争吵,仿佛永无止境的争吵挥霍般消磨着两个人积累多年的信任和爱意。也许这一切从轻松第一次把手稿交给小松的时候就已经拟定。甚至更早,当小松送了轻松那双皮鞋的时候就冥冥中昭示了什么悲剧性的结尾。


“我承认了,轻松,我投降了。我觉得你的剧红不起来,因为它卖点,你已经把自己逼到绝路上去了。但是就算是绝路我也得把它布置的花团锦簇的。所以我得想方设法让它红。我需要卖点。所以,向媒体公布恋情的是我,所有的都是我的自导自演。这样说,你觉得满意吗?”


“我很满意,”轻松像个坏掉的玩偶,他的神经在这样的拉锯战中被磨的很细很细,随时会崩断。“所以小松,我们分手吧。”


痛苦的不是心灰意冷,痛苦的是灰烬中永远有那么一个无法磨灭无法消失的光点,撩拨它也烧不起来,用水浇土掩也无法熄灭。那是一个无限趋近于零却永远不能等于零的极限。


我对你的爱无限趋近于零,可悲的是,却总比零多一点。


 


 


09


“那个时候你只沉浸在自己和你的作品被侮辱了的愤怒中,你需要的只是一个合情合理合乎逻辑的解释,这远比告白要可信。但是生活不是戏剧,没有那么多逻辑和伏笔。”那天听完了轻松的故事,空松说。“你说的对,我想我确实没有爱上你。”


 


轻松抿紧了嘴唇,这是在嘲笑他的愚蠢的吗?他的话就像一道道化作锁链的符咒,钻进他的耳朵束缚他的大脑。他想起关于自己的“一天”,那是他几乎决心放弃写作剧本的时候。

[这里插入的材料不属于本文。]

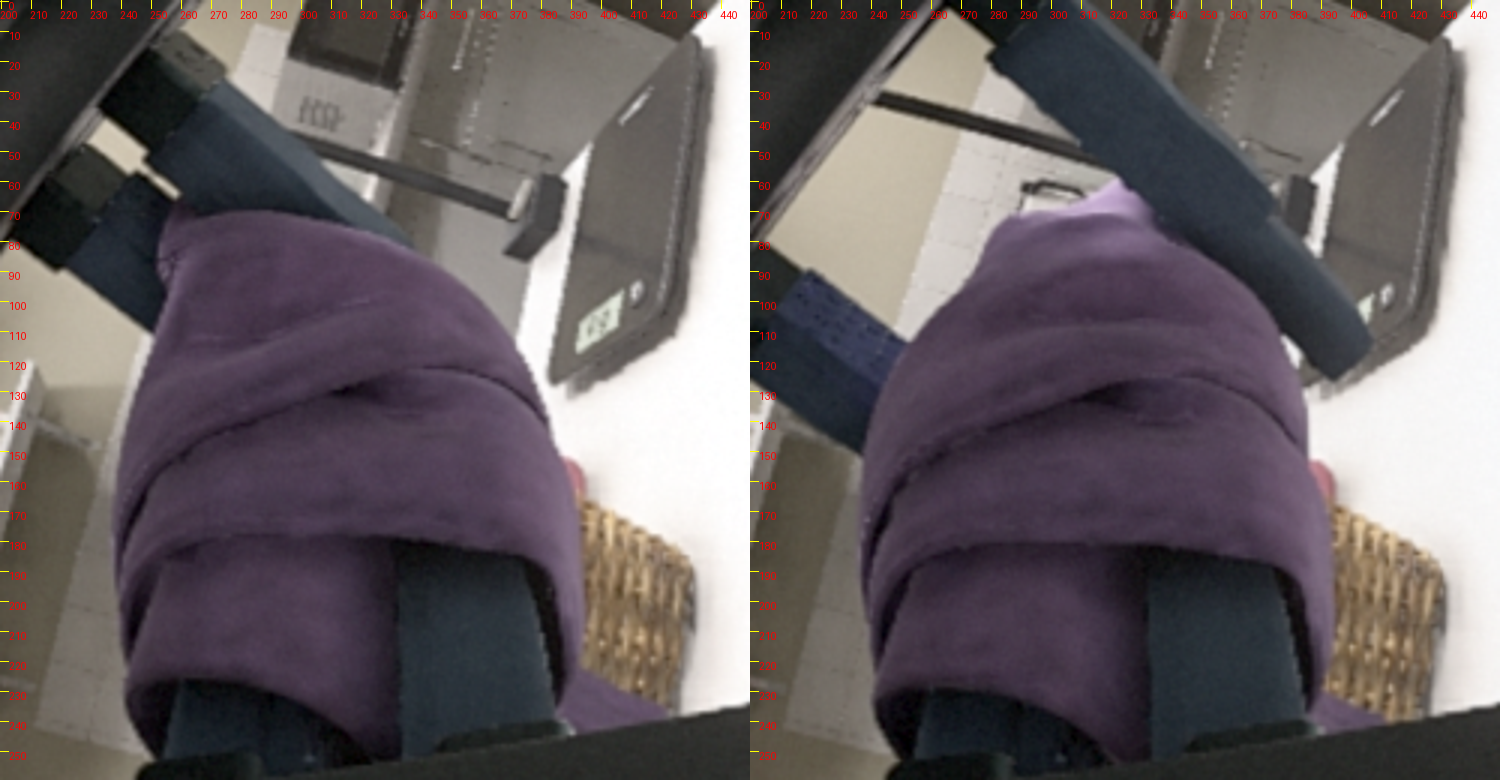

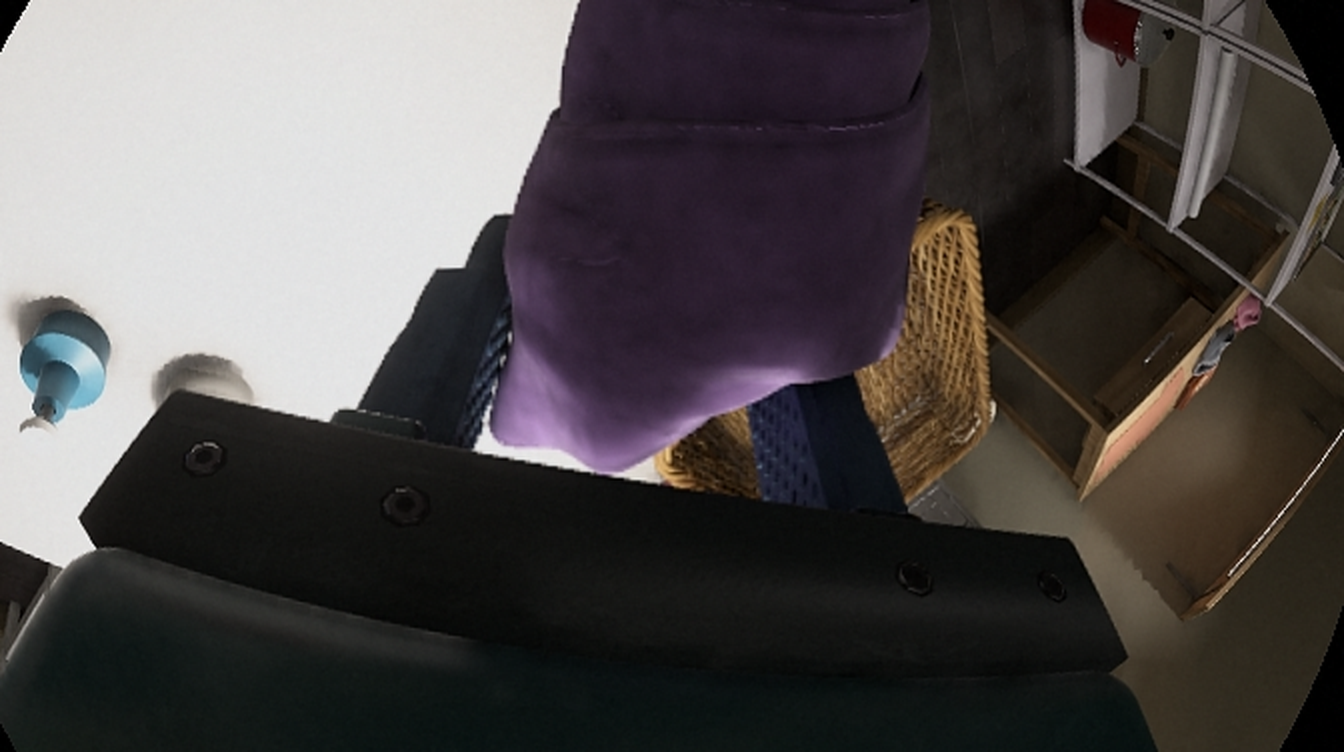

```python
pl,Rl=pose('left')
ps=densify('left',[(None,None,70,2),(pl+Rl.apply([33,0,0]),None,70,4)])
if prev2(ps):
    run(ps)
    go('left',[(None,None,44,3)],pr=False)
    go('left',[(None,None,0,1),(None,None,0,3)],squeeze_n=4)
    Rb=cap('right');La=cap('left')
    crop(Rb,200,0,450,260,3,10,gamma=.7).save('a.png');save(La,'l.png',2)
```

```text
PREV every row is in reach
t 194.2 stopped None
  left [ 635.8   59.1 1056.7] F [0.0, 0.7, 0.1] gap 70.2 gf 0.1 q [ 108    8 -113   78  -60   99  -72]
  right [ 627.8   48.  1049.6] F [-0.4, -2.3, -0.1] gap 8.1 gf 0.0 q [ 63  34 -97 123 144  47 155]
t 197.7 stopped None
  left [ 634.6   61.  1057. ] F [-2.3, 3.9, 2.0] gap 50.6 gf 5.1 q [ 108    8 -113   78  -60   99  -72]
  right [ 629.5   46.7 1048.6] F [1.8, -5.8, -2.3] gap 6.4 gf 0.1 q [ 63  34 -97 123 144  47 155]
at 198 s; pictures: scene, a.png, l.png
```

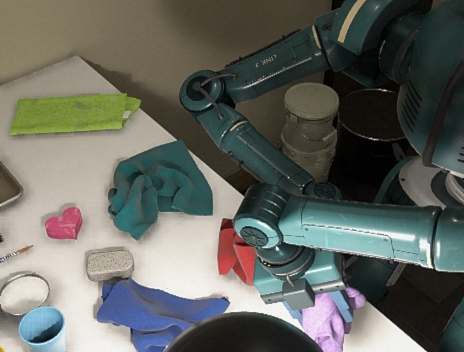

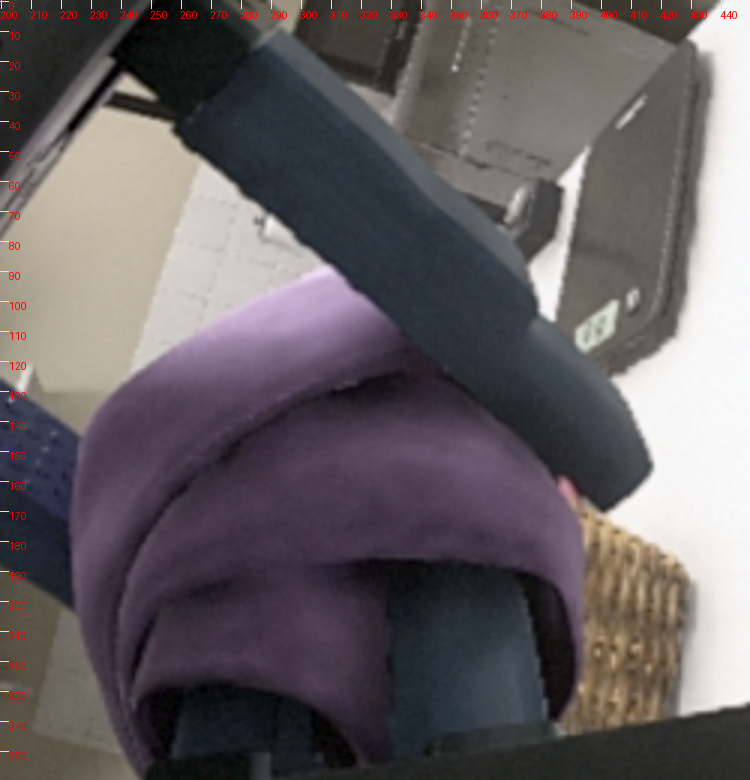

那天他坐在沙发上,对着墙壁抽了一整天的烟,抽到最后他连呼吸的时候肺都在疼,已经没有洁净的空气,呼吸的每一口都是尼古丁的味道。他好像什么都没想,又好像想了很多很多,自己和小松的开始,发展,结束,自己写过的作品,自己认识的人,网上不认识的水军……他随手抓过地上一张团成一团的稿纸,展开来,在空白的地方写了一句话。


 


【那天,我做出了一个对我的人生至关重要的决定。我决定,不再为他的温柔买单了。】


 


从这个点开始,轻松奋力的写下去,就像随时会生命终结一样。虽然男主角最终选择了自杀,但是轻松重新活了过来。是这部戏让轻松活了过来。


几个月后,轻松带着润色修改完毕的成稿走进了阔别已久的小松的办公室。


 


“空松没有爱上我,我也没有爱上他。”轻松闭起眼睛沉静的说,台上的男主角终于举起了小刀,对着自己的手腕狠狠的割下去。“如果他爱上我的话,他就无法体会想要去死的男主角的心意。因为我还活着,而且活的很好。”


“什么意思?”


“你的解释实在太蹩脚了。消化起来太费劲,我也不知道我什么时候能接受。但是……”轻松从口袋里摸出一个5円硬币递给小松。


“虽然现在给有些迟了,但是那双皮鞋,算我买的。”


 


————END————




评论里好像有不少问结尾是什么意思的,这里补个解释。


一开始的时候小松不是送鞋子给轻松嘛,他没考虑那么多只是觉得轻松喜欢,就想送给他,但是送鞋子本身是不太吉利的,就是有会把喜欢的人送走的意思。所以轻松最后说算他买的就是为了避免这种不吉利的寓意。其实也是表达“我不会离开你”的意思。所以这是HE哦~




————————




9K多字一口气写完之后感觉自己已经超神。连抓虫的力气都没了。


特别想看这种爱的特别用力然后两败俱伤的感觉!


这次也尝试了新写法……开心。


食用不愉快也不可以殴打作者谢谢。